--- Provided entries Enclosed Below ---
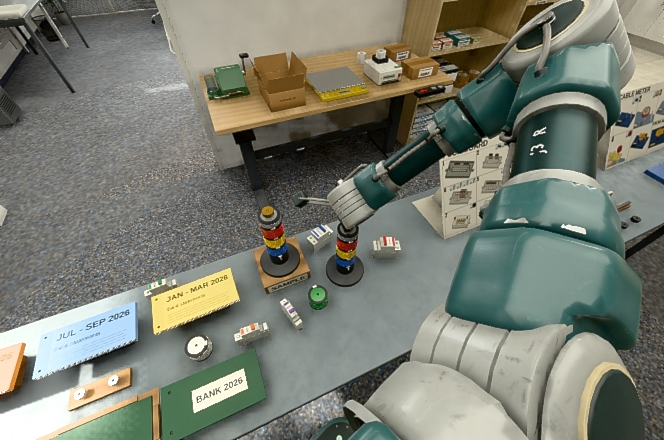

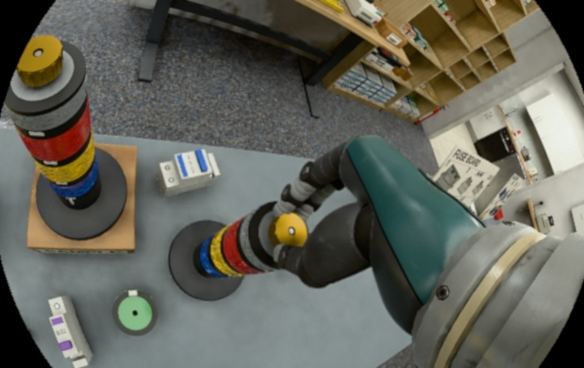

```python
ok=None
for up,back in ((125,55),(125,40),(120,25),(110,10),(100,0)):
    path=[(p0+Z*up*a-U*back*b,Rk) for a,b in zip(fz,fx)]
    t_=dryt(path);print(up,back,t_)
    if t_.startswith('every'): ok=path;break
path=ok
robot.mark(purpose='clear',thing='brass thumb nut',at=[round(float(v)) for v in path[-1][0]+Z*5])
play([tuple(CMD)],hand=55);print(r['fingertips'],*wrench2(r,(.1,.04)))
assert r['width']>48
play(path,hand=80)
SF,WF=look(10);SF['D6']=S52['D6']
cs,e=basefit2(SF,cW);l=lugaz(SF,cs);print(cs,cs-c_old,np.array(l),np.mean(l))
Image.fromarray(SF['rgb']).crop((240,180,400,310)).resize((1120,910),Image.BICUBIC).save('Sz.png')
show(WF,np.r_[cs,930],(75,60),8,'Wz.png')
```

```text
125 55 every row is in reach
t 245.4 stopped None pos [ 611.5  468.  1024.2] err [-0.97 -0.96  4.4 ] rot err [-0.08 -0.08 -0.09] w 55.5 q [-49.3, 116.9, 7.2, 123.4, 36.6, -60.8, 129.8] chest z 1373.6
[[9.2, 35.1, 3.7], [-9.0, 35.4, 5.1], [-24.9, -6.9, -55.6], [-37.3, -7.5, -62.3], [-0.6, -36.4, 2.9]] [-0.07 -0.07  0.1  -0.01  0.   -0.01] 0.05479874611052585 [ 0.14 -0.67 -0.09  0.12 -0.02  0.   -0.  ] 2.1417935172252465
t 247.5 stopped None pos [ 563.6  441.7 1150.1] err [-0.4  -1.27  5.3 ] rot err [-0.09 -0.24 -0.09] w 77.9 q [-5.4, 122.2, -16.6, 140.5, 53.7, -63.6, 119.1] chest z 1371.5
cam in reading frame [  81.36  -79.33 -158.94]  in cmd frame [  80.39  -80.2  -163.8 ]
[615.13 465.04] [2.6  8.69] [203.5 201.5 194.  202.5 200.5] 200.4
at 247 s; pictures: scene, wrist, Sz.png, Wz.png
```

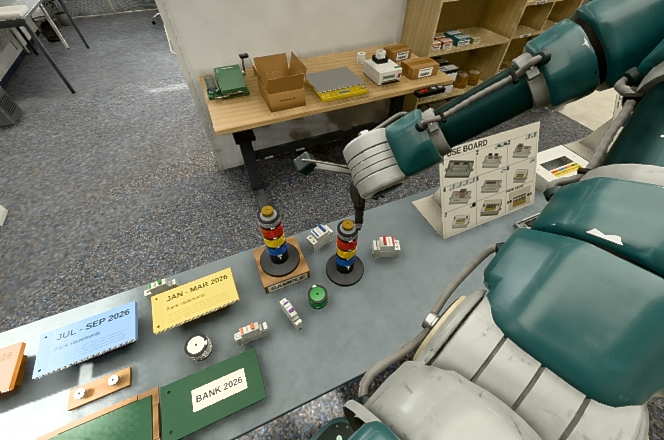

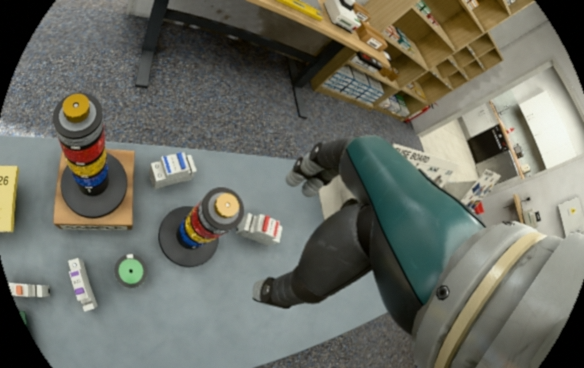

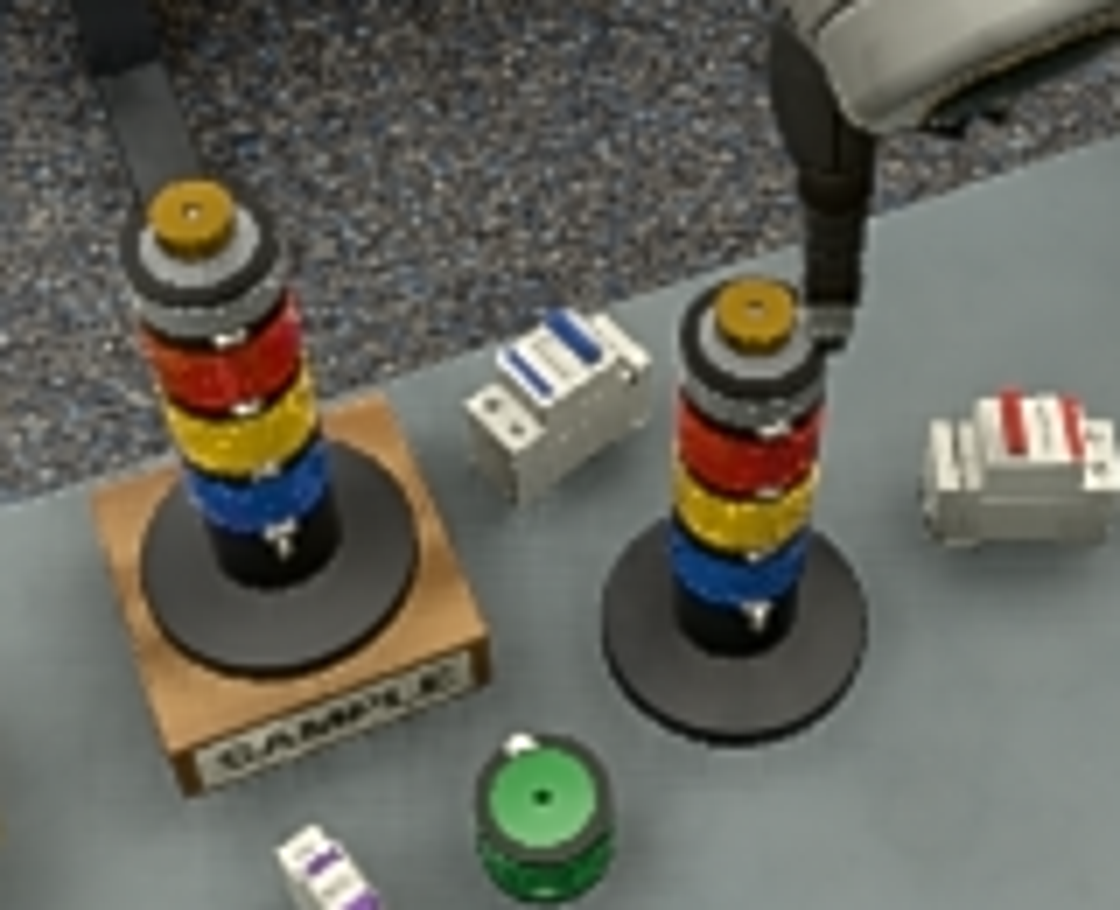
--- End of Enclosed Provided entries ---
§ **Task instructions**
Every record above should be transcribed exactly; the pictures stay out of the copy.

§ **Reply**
```python
ok=None
for up,back in ((125,55),(125,40),(120,25),(110,10),(100,0)):
    path=[(p0+Z*up*a-U*back*b,Rk) for a,b in zip(fz,fx)]
    t_=dryt(path);print(up,back,t_)
    if t_.startswith('every'): ok=path;break
path=ok
robot.mark(purpose='clear',thing='brass thumb nut',at=[round(float(v)) for v in path[-1][0]+Z*5])
play([tuple(CMD)],hand=55);print(r['fingertips'],*wrench2(r,(.1,.04)))
assert r['width']>48
play(path,hand=80)
SF,WF=look(10);SF['D6']=S52['D6']
cs,e=basefit2(SF,cW);l=lugaz(SF,cs);print(cs,cs-c_old,np.array(l),np.mean(l))
Image.fromarray(SF['rgb']).crop((240,180,400,310)).resize((1120,910),Image.BICUBIC).save('Sz.png')
show(WF,np.r_[cs,930],(75,60),8,'Wz.png')
```

```text
125 55 every row is in reach
t 245.4 stopped None pos [ 611.5  468.  1024.2] err [-0.97 -0.96  4.4 ] rot err [-0.08 -0.08 -0.09] w 55.5 q [-49.3, 116.9, 7.2, 123.4, 36.6, -60.8, 129.8] chest z 1373.6
[[9.2, 35.1, 3.7], [-9.0, 35.4, 5.1], [-24.9, -6.9, -55.6], [-37.3, -7.5, -62.3], [-0.6, -36.4, 2.9]] [-0.07 -0.07  0.1  -0.01  0.   -0.01] 0.05479874611052585 [ 0.14 -0.67 -0.09  0.12 -0.02  0.   -0.  ] 2.1417935172252465
t 247.5 stopped None pos [ 563.6  441.7 1150.1] err [-0.4  -1.27  5.3 ] rot err [-0.09 -0.24 -0.09] w 77.9 q [-5.4, 122.2, -16.6, 140.5, 53.7, -63.6, 119.1] chest z 1371.5
cam in reading frame [  81.36  -79.33 -158.94]  in cmd frame [  80.39  -80.2  -163.8 ]
[615.13 465.04] [2.6  8.69] [203.5 201.5 194.  202.5 200.5] 200.4
at 247 s; pictures: scene, wrist, Sz.png, Wz.png
```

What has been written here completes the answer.